Languages of Listening: How Digitally Mediated Ficto-critical Strategies Can Enrich Sonic Art-focused Sound Studies

Publication Type:
Thesis
Issue Date:
2023
Full metadata record
Sonic art is a relatively new field that has developed out of visual art, film and music practices. The study of sonic art has subsequently adopted the associated theoretical tools, many of which rely on a critical distancing of subject from the object. However, I define sonic art as concerned with contexts in which we become conscious of, and reflect on, sound and listening as a complex interdependent relationship of sound (object) and listener (subject)—a situation I describe as sonaurality. Through this research I propose and enact writing approaches that operate from within the experiential embeddedness of sonaurality.

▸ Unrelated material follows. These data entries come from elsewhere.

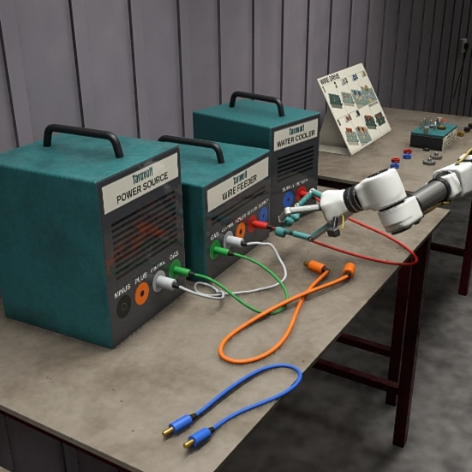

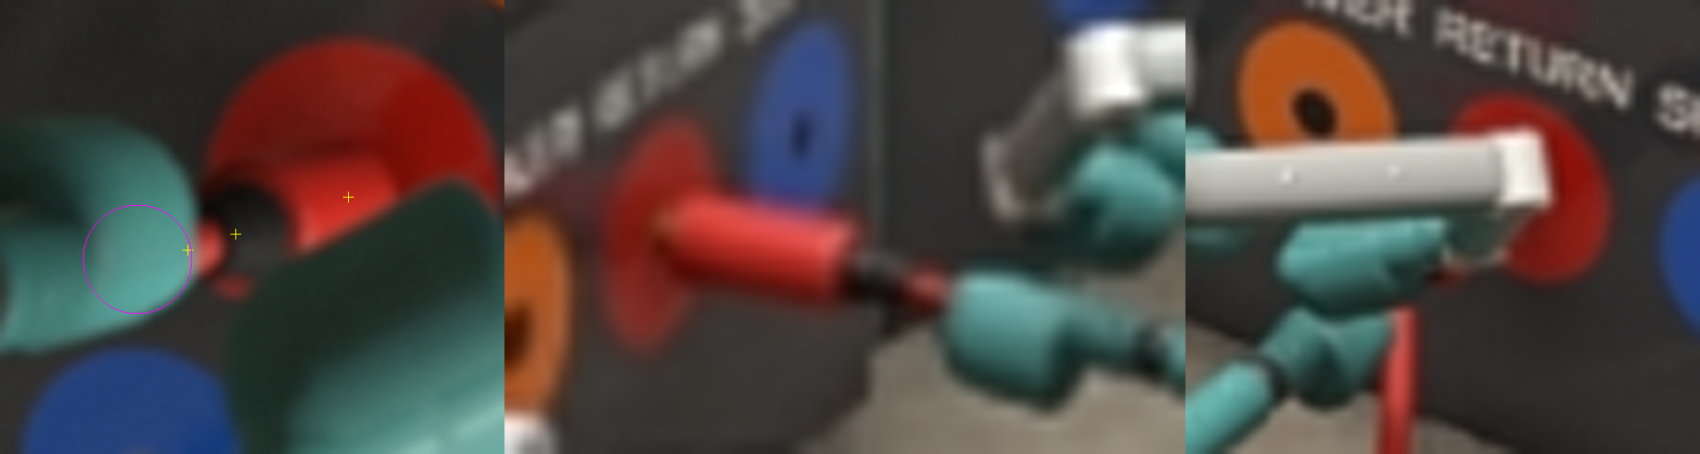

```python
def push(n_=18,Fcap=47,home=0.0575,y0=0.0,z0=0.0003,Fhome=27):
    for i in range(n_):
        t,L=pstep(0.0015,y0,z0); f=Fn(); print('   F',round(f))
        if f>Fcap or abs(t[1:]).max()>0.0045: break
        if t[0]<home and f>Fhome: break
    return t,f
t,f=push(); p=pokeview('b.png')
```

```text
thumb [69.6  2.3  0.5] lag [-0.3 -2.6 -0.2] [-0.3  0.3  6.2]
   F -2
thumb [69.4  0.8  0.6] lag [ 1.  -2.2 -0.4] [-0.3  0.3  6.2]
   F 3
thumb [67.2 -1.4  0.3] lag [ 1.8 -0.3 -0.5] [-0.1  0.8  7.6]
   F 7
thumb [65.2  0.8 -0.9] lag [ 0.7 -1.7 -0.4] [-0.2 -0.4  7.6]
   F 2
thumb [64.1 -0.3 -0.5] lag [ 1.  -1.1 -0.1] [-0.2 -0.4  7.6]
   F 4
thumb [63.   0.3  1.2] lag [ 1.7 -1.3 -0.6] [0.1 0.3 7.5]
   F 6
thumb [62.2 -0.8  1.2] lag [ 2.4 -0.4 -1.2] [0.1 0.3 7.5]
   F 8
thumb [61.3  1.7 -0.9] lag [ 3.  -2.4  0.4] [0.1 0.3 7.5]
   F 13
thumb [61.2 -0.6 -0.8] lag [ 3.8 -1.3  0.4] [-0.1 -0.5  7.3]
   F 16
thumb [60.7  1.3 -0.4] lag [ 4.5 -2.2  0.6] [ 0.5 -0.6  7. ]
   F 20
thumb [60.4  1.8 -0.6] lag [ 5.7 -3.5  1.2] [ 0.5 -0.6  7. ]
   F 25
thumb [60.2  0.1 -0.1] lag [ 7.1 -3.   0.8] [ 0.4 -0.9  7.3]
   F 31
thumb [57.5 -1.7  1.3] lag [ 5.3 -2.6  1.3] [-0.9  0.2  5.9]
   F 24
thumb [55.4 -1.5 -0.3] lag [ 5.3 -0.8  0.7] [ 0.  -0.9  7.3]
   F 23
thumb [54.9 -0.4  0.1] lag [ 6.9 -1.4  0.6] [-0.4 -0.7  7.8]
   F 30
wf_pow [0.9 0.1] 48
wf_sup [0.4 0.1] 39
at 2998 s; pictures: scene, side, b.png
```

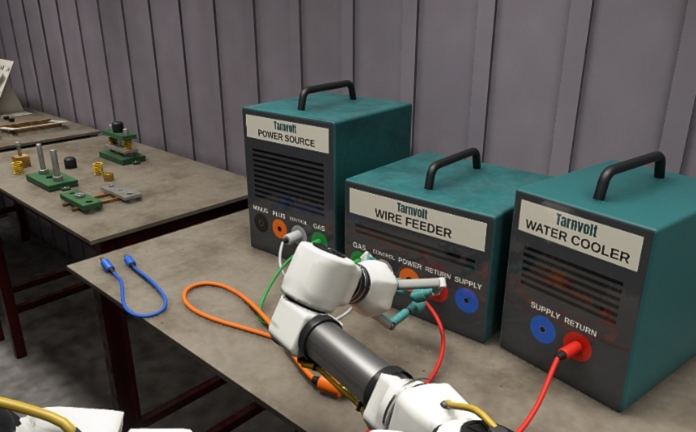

Drawing on feminist theories that challenge understandings of subjectivity and objectivity, I offer a tomographic authorial position, slices of writing from within that allow for contextualisation and reflexive criticality. The tomographic position is nurtured using ficto-critical strategies that combine creative and theoretical writing with the effect of generating both reflexive writing and reading experiences. These effects are further developed through digital publishing techniques that allow sound theory to sound. This research is undertaken in theory and practice with the website Languages of Listening illustrating how mediated ficto-critical approaches can enhance sonic art-focused sound studies.